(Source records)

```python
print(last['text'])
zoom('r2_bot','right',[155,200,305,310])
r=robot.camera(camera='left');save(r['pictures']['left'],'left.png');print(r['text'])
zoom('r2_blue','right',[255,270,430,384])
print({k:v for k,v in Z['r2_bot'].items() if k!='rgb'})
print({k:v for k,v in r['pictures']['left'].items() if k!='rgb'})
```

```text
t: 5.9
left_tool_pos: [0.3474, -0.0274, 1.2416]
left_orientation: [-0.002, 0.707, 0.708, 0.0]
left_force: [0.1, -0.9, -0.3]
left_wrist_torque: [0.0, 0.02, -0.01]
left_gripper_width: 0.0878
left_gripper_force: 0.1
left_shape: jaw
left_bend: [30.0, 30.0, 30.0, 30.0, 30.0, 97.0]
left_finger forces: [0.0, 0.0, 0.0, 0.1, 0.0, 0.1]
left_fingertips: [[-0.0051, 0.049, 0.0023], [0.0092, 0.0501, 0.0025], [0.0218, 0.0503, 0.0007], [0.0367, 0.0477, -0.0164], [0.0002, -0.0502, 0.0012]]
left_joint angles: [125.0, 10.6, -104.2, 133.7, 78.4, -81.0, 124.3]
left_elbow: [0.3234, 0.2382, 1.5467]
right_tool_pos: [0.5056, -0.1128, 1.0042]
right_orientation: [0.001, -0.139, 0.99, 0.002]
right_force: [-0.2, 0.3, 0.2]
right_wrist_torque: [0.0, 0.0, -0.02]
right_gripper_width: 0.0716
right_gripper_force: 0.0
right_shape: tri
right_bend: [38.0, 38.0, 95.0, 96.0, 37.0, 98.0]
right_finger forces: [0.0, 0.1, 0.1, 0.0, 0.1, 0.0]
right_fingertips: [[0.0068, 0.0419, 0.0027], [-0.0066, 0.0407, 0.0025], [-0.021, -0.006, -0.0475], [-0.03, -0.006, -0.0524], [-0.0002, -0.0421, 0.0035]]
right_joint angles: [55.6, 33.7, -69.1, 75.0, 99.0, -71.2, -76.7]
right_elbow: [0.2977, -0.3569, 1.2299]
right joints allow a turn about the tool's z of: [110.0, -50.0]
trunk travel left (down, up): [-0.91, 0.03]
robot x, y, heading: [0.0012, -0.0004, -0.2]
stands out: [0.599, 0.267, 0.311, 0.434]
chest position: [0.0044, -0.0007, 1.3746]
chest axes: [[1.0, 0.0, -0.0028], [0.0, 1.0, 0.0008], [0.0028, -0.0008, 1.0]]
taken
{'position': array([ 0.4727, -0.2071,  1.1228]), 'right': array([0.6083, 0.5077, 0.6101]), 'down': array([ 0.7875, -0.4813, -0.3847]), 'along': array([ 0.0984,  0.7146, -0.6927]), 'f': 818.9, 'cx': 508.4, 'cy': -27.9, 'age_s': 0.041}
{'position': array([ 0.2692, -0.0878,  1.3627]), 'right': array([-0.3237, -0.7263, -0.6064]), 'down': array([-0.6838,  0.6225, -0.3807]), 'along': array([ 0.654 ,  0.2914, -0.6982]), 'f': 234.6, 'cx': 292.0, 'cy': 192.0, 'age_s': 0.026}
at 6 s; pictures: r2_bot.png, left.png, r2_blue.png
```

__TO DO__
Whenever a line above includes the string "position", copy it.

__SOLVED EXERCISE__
chest position: [0.0044, -0.0007, 1.3746]
{'position': array([ 0.4727, -0.2071,  1.1228]), 'right': array([0.6083, 0.5077, 0.6101]), 'down': array([ 0.7875, -0.4813, -0.3847]), 'along': array([ 0.0984,  0.7146, -0.6927]), 'f': 818.9, 'cx': 508.4, 'cy': -27.9, 'age_s': 0.041}
{'position': array([ 0.2692, -0.0878,  1.3627]), 'right': array([-0.3237, -0.7263, -0.6064]), 'down': array([-0.6838,  0.6225, -0.3807]), 'along': array([ 0.654 ,  0.2914, -0.6982]), 'f': 234.6, 'cx': 292.0, 'cy': 192.0, 'age_s': 0.026}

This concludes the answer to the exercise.